Over the past decade, chromosomal microarray analysis (CMA) for the evaluation of genomic copy number imbalances in clinical laboratories has grown rapidly. However, inconsistencies in copy number variant (CNV) classifications across laboratories have persisted, particularly prior to the implementation of the 2020 American College of Medical Genetics and Genomics (ACMG) guidelines, which introduced a more rigorous, evidence-based approach aimed at reducing inter-laboratory discrepancies. As genetic knowledge advances and ACMG guidelines evolve, the ACMG recommends periodic reevaluation and reanalysis of genomic test results, including CMA, to ensure accurate and consistent variant classification.
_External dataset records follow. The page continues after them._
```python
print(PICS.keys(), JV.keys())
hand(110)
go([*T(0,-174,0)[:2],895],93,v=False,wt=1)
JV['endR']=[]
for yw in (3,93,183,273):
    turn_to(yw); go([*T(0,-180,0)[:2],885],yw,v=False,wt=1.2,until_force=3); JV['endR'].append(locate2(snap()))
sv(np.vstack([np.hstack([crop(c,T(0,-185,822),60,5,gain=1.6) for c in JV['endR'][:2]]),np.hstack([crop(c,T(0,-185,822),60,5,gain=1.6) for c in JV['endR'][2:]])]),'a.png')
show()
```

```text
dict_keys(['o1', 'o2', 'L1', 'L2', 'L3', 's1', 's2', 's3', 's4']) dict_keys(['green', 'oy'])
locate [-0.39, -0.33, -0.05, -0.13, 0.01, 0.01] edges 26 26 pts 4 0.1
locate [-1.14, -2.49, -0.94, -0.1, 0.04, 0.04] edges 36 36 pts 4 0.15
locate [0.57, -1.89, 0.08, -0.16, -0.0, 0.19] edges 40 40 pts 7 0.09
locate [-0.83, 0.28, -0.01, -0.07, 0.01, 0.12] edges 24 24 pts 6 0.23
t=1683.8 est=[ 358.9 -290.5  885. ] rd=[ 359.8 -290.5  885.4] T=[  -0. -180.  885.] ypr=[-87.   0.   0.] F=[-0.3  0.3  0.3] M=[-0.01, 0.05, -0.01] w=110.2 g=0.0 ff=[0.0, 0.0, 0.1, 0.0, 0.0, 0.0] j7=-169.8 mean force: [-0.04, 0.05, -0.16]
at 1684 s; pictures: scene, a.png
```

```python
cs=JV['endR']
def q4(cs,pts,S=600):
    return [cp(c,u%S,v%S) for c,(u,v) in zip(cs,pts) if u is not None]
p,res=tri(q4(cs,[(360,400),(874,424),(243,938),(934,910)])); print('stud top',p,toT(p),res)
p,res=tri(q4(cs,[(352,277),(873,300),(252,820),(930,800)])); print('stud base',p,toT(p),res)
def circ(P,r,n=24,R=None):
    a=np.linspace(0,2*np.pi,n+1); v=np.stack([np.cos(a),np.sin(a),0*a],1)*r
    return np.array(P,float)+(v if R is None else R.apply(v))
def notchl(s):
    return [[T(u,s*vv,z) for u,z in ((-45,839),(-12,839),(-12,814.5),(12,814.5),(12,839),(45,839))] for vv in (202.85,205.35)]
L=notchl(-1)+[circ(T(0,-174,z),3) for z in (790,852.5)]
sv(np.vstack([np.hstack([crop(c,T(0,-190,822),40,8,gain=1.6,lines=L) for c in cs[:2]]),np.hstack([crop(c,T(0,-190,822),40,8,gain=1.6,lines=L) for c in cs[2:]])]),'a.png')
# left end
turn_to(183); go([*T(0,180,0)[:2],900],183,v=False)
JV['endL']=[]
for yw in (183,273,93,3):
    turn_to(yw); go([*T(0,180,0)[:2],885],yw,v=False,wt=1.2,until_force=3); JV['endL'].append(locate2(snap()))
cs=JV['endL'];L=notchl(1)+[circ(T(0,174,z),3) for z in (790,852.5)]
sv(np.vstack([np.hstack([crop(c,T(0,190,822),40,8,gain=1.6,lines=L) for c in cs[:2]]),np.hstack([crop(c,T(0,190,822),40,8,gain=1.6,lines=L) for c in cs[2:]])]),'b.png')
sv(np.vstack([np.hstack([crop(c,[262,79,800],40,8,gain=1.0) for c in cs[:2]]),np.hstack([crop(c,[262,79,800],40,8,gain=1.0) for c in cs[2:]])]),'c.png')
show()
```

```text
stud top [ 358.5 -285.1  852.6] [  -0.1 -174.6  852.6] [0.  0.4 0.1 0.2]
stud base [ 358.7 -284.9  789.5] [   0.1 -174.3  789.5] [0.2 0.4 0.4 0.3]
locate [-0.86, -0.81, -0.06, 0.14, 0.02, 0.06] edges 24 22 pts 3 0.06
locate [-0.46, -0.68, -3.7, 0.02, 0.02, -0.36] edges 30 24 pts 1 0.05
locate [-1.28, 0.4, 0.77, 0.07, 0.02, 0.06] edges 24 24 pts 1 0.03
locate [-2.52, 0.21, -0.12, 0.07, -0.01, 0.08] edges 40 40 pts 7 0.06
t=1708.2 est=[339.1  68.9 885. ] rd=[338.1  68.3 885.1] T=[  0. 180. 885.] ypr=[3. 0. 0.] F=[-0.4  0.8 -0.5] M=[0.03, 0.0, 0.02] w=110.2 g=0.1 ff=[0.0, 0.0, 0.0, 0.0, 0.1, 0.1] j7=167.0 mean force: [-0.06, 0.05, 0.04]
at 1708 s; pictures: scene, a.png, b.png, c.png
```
To date, few studies have assessed the clinical value of systematic CNV reevaluation under the latest ACMG guidelines, leaving no consensus on the optimal timing to initiate CNV reevaluation and detailed recommendations for reevaluation methods. In this study, we investigated the clinical utility and necessity of systematic reevaluation of CNV of uncertain significance (CNVus), which account for approximately 10-15% of reported CNV and present a persistent challenge in medical genetics. Additionally, we evaluated the role of genome sequencing (GS) in CNV reevaluation, especially for intragenic CNV, and aimed to provide evidence to support detailed guideline development.
Methods:
This laboratory-initiated retrospective study reviewed 5,277 consecutive pediatric CMA cases from the Yale Clinical Cytogenetics Laboratory (2010-2022). CNVus were reevaluated following the 2020 ACMG/ClinGen guidelines for CNV interpretation. GS was subsequently applied to reanalyze cases where CNVus were reclassified to pathogenic or likely pathogenic (p/lpCNV).
Results:
The CNVus detection rate in our laboratory is 9.1%, and 567 CNVus from 480 pediatric cases were reevaluated, with a reclassification rate of 7.3% (35 in 480 cases). Eight CNVus in 8 cases (1.7%; 8/480) were reclassified to p/lpCNV, primarily due to updates in public resources such as ClinGen Dosage Sensitivity and new evidence in medical literature. Twenty-seven CNVus in 27 cases (5.6%; 27/480) were reclassified to benign or likely benign, largely due to new DGV Gold information. Intragenic CNV accounted for 75% (6/8) of the CNVus reclassified as p/lpCNV, and GS further enhanced their reclassification by precisely characterizing the breakpoints and ruling out additional causative genetic variants. Additionally, our data showed that the reclassification rate is not constant over the years, with the majority of reclassified CNVus (97%; 34/35) from tests conducted more than three years prior, and 77% (27/35) from tests performed over 5 years ago. This suggests that reevaluating CNVus every 3-5 years is a feasible and effective approach.
Conclusion:
This study demonstrated the clinical utility and necessity of periodic CNVus reevaluation and highlighted the role of GS in enhancing CNV interpretation. Our data suggested an optimal reevaluation interval of 3-5 years, and provided evidence to support the development of standardized guidelines by professional organizations.